When people post updates about finishing marathons or passing some major professional milestone, it can be easy to envy them, thinking they’re just naturally successful people. But success is less about the big wins than it is about the little things we do every day to build strength. Because those things become habits, and habits are what we fall back on when we’re stressed, or don’t feel like pushing ourselves another day. In ABC’s new show Quantico, the country’s strongest and most talented FBI recruits are put through a grueling training process that tests the limits of their physical and mental strength. In celebration of Quantico’s premiere, here are 11 things we can all do to ensure we’re reaching our potential.
1. Slip mini workouts into your routine. Exercise often feels like an “all or nothing” deal–if you don’t have the time to do a full session at the gym every day (which, let’s be honest, few of us do), you resign to doing zero exercise on your “off days.” By doing some quick, easy workouts as soon as you wake up — for example, 15 push-ups, 20 jumping jacks, or 30-second planks (all things you can do in your bedroom) — you’ll make exercise just another habit, like brushing your teeth.
2. Feed your brain.

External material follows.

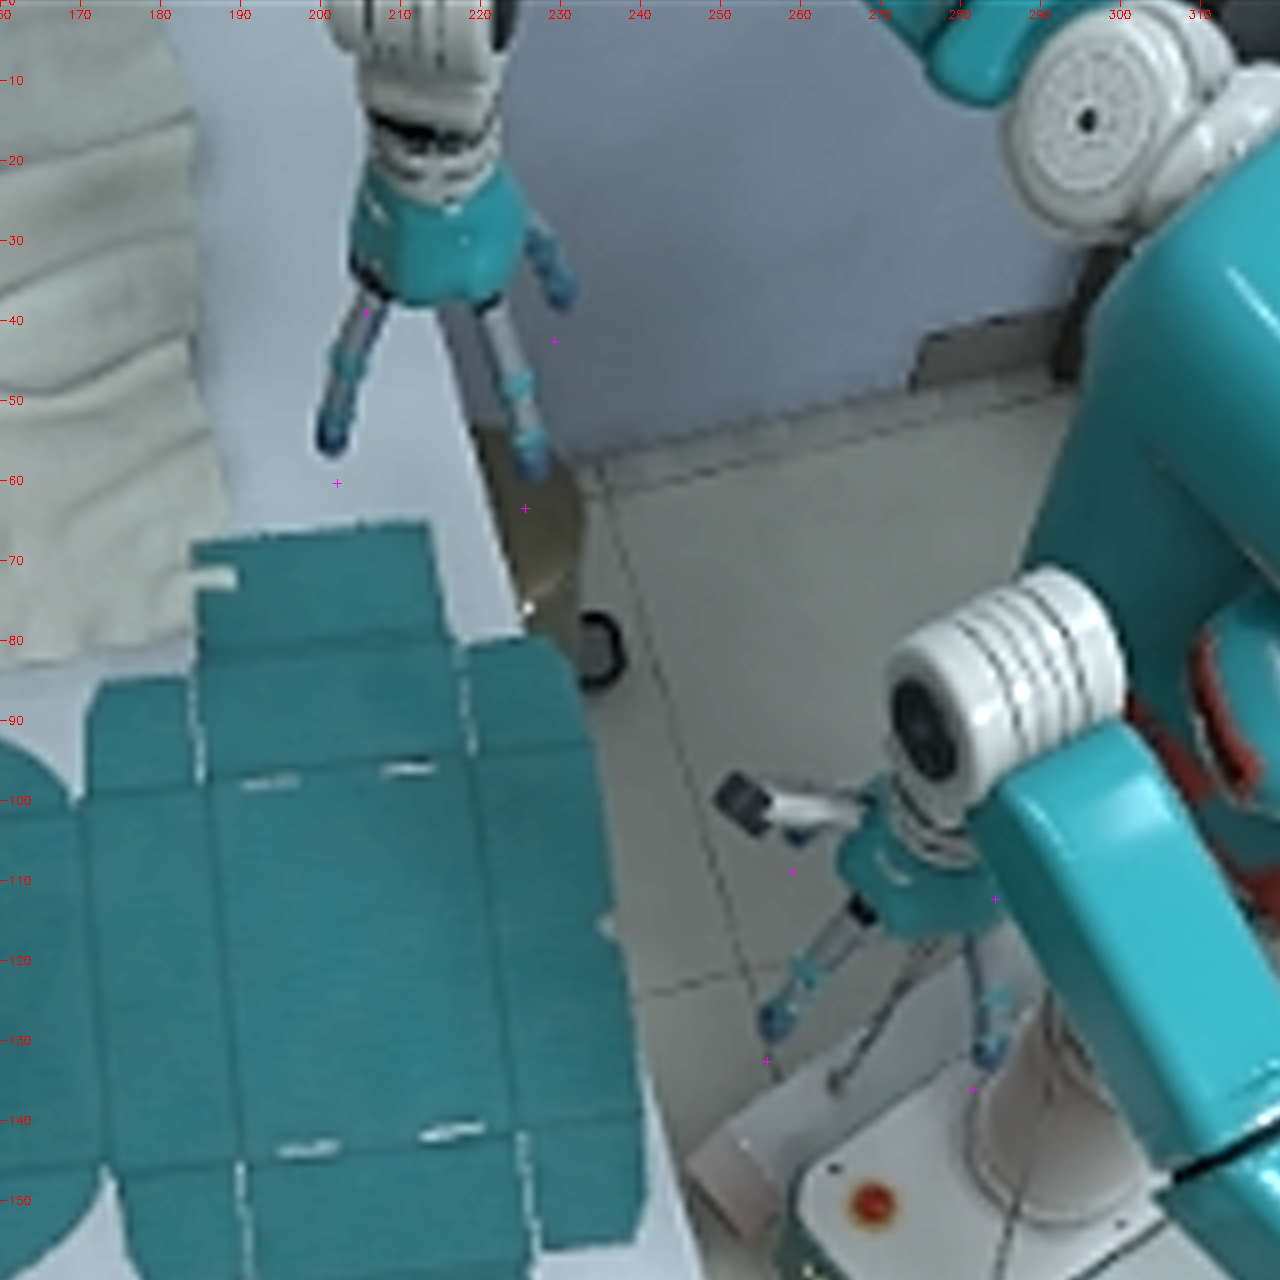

Omega 3 fatty acids, which can be found naturally in fish such as salmon and halibut, and fortified in things like eggs, milk, and juice, come with a wealth of benefits for your mind and body. Some researchers have even found that cultures that eat foods with high levels of Omega 3s have lower levels of depression.

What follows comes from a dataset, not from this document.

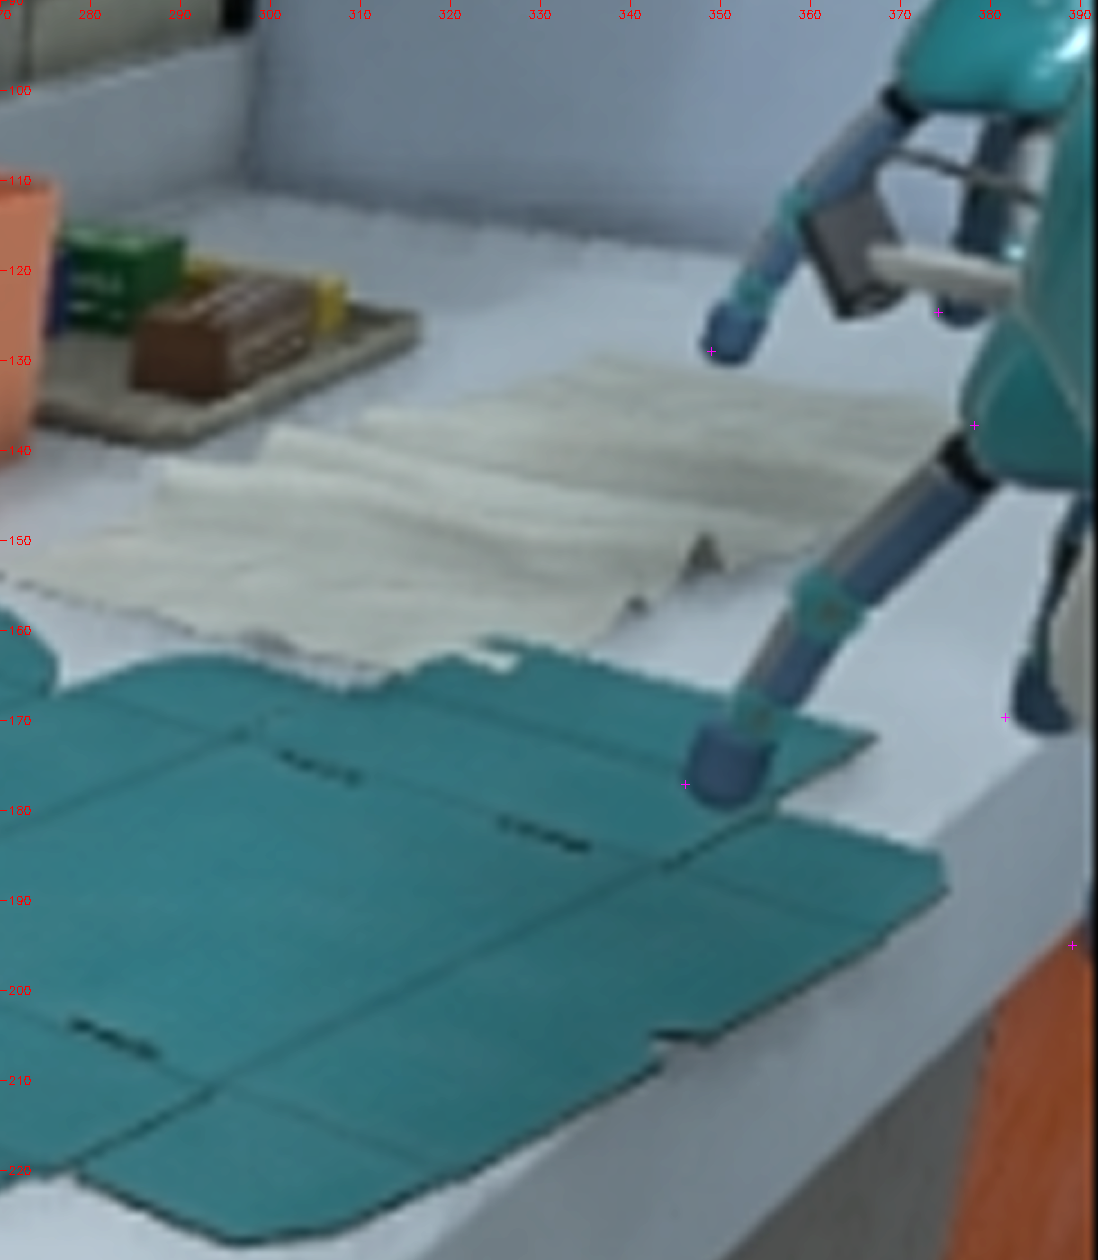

3. Make your goals a tiny bit higher each day. Few things feel worse than setting a big goal, like running a marathon, and watching the deadline pass without achieving it. But if you stick to small, specific goals, like adding an extra block each time you run, you’ll be much more likely to stick to them and can celebrate daily successes.
4. Sharpen your intelligence. Recently published book The Superhuman Mind argues that most people have an extraordinary amount of untapped intellectual potential. Oddly, you can improve your creativity & memory by making an effort to consciously associate things you normally wouldn’t. (For instance, asking yourself what sound you associate with the color orange). The scientific term for this is synesthesia.
5. Workout your coping skills. Mental strength is all about recognizing what you can’t control, and focusing on what you can. Practice this by making a list of everything stressing you out and then separating it into two categories: things you can do something about, and things you just have to accept. You can’t make your bills magically disappear, but you can start saving today by heading to the grocery and loading up on affordable ingredients. No matter how overwhelming a problem may seem, there’s always some small thing you can be doing about it.
6. Use jealousy to your advantage. Rather than dwelling on why your friends seem more successful or fit than you, think of them as a valuable resource. Pay close attention to how they work, what their habits are, how they respond to challenges.
7. Keep track of how much you walk. Even people who regularly exercise face serious health risks if they spend the majority of their lives sitting down. Many people say 10,000 steps (about five miles) is a healthy target, but a sedentary lifestyle (ie. a desk job) can easily result in less than 3,000 steps/day. Luckily there are a number of devices and health apps now that allow you to see how many steps you’ve taken in a given day, making it feel almost like a game.
8. Move around at least once every few hours. Even if you’ve committed to exercising or walking more, it can be hard to find time to do it. One trick is to make it part of your social time, like meeting a friend for coffee and then taking a walk while you catch up, rather than sitting at the café (where you know you’ll be tempted to order scones, anyway).
9. Purposely inconvenience yourself. Yet another trick for walking more: lengthen your usual routes. Park a few blocks away from where you’re going. Walk past a few train stops before getting on. Take the stairs instead of the elevator. Maybe even walk ten blocks to the drugstore rather than jumping in your car. It all adds up.
10. Stretch your vocabulary. By reading books that challenge you and making a point of looking up the words you don’t know, you can make sure you’re in the habit of constantly learning.
11. Focus on your sense of purpose and identity. When FBI agents are training, they’re not just trying to look better or impress future romantic partners–they’re trying to be stronger so that they can protect others and fight for causes they believe in. The more you think about why you do what you do, the stronger your willpower to succeed in it will be.